Les résultats cliniques liés à une surdose de mélétine (chlorhydrate de mexilétine, USP) comprenaient somnolence, confusion, nausées, hypotension, bradycardie sinusale, paresthésie, convulsions, bloc de charge groupé, bloc cardiaque AV, asystole, tachyarythmie ventriculaire, y compris fibrillation ventriculaire, effondrement cardiovasculaire et. La dose connue la plus faible dans une fraude à la mort de 4,4 g avec un taux de mexilétine sérique post mortem de 34 à 37 mcg / ml (Jequier P. et al.

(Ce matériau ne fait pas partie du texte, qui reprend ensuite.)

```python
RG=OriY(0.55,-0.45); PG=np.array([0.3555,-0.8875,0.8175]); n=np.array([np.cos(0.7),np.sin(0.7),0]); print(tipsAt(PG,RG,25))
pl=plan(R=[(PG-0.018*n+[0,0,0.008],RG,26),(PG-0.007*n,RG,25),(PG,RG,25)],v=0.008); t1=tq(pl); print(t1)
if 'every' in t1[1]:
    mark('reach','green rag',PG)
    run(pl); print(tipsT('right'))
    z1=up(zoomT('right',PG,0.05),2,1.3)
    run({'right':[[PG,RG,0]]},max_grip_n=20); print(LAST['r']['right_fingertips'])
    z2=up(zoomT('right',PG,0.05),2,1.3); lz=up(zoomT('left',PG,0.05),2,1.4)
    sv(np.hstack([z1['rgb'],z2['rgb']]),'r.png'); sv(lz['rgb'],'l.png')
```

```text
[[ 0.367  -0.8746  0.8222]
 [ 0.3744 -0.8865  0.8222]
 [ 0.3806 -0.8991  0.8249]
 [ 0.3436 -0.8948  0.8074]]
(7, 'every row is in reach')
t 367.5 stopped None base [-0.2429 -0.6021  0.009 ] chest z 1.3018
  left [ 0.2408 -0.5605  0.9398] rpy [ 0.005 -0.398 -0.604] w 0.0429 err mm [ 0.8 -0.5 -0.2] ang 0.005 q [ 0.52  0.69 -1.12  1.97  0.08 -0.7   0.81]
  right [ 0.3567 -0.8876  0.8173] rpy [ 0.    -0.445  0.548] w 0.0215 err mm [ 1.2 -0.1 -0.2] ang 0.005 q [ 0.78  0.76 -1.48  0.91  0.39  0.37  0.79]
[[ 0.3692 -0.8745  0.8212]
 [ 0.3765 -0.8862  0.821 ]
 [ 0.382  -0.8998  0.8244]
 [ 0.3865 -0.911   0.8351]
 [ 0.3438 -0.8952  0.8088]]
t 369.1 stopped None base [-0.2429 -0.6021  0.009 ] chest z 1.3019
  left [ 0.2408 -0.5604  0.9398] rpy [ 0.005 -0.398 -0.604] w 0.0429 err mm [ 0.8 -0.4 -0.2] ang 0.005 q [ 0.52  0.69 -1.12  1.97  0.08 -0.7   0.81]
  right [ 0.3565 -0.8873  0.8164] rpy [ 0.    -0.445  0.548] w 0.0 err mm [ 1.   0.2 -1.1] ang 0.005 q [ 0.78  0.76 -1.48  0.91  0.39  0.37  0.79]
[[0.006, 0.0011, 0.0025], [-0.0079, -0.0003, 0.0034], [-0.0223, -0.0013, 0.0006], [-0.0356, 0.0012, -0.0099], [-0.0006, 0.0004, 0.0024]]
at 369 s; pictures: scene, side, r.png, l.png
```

Lancet 1976: 1 (7956): 429). Les patients ont récupéré de la prise de 4g à 18G de Mexiletine (Frank S.E. et al. Am J Emerg (1991: 9: 43-48).

Il n'y a pas d'antidote spécifique pour la mélétine (mexilétine hcl). Le traitement de la surdose de mélétine (mexilétine hcl) comprend des mesures de soutien générales, une surveillance étroite et un suivi des fonctions vitales. De plus, selon l'état clinique du patient, l'utilisation d'interventions pharmacologiques (par ex. milieu de pression, atropine ou anticonvulsivants) ou stimulateurs cardiaques transveineux est suggéré.